すると、父上が剣を振り、俺が元いた位置を斬った。
「ケガは!?」
俺が尻餅をついていると、リーシャが聞いてくる。
どうやらリーシャが引っ張ったらしい。
「当たっていないから問題ない。それより……」
俺は立ち上がると、父上を見る…………いや、見上げた。
「陛下ってこんなに大きかったっけ?」
「いや、俺とたいして変わらないはずだ」
だが、父上は俺より頭3つ分は大きい。
「ぐっ……」
父上が剣を捨て、頭を抱えだした。
「えっと、何これ?」
「これほどの高濃度の魔力に身体が耐えられていないのでしょう。
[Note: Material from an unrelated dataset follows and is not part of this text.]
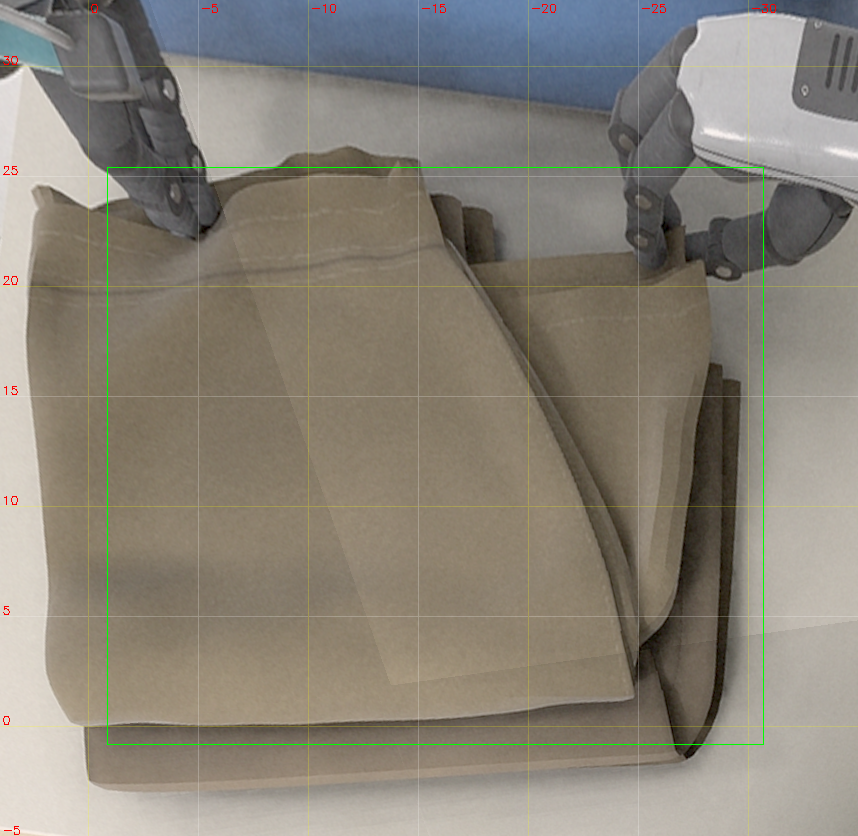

これは末期ですね。末期なんですけど……」
シルヴィが言いたいことはわかる。
早すぎるのだ。
父上がいつ黒魔術に手を出したのかはわからないが、こうなるには最低でも数ヶ月はかかるし、それまでに症状が現れる。
だが、俺が最後に会った時もこうなっていなかったし、それ以降に重臣共と会っている時もこんなことにはなっていなかったはずだ。
「ロ、ロイド……」
またもや、父上が頭を抱えながらつぶやいたので俺達は距離を取った。
「何ですか?」
「に、に……」
に?
「死ねっ!」
父上が頭を抱えたままはっきりとしゃべった。
「何かしましたかね?」
俺がそう聞いても答えない。
それどころかその場で頭を抱えてうずくまりだした。
「ダメだこりゃ」
「旦那様、私がやります」
シルヴィがナイフを取り出し、父上のもとに向かう。
「シルヴィ、待ちなさい。何か嫌な予感がする」
リーシャがそう言ったのでシルヴィが足を止めた。
すると、父上の身体からこれまで以上の魔力を感じ始める。
「チッ!」
「くっ!」
俺は杖を取り出すと、父上に向ける。
シルヴィも手を掲げた。
「「炎よ!」」
俺とシルヴィが同時に火魔法を使うと、うずくまっている父上のもとに飛んでいき、燃え上がる。
「マリア様、私の影にお入りください! リーシャ様、ティーナさん、構えて!」
シルヴィがそう叫ぶと、マリアがシルヴィの影に入り、リーシャとティーナが剣を抜いた。
すると、俺とシルヴィが放った火が消えていき、立った状態の何者かが現れた。
「ティーナのせいだな」
「ティーナのせいね」
「この後輩、余計なことを……」
俺達はチラッとティーナを睨む。
「わ、私のせいじゃ……私のせいかなー……」
火魔法が消え、姿を現したのは全身が黒い毛で覆われた狼男だった。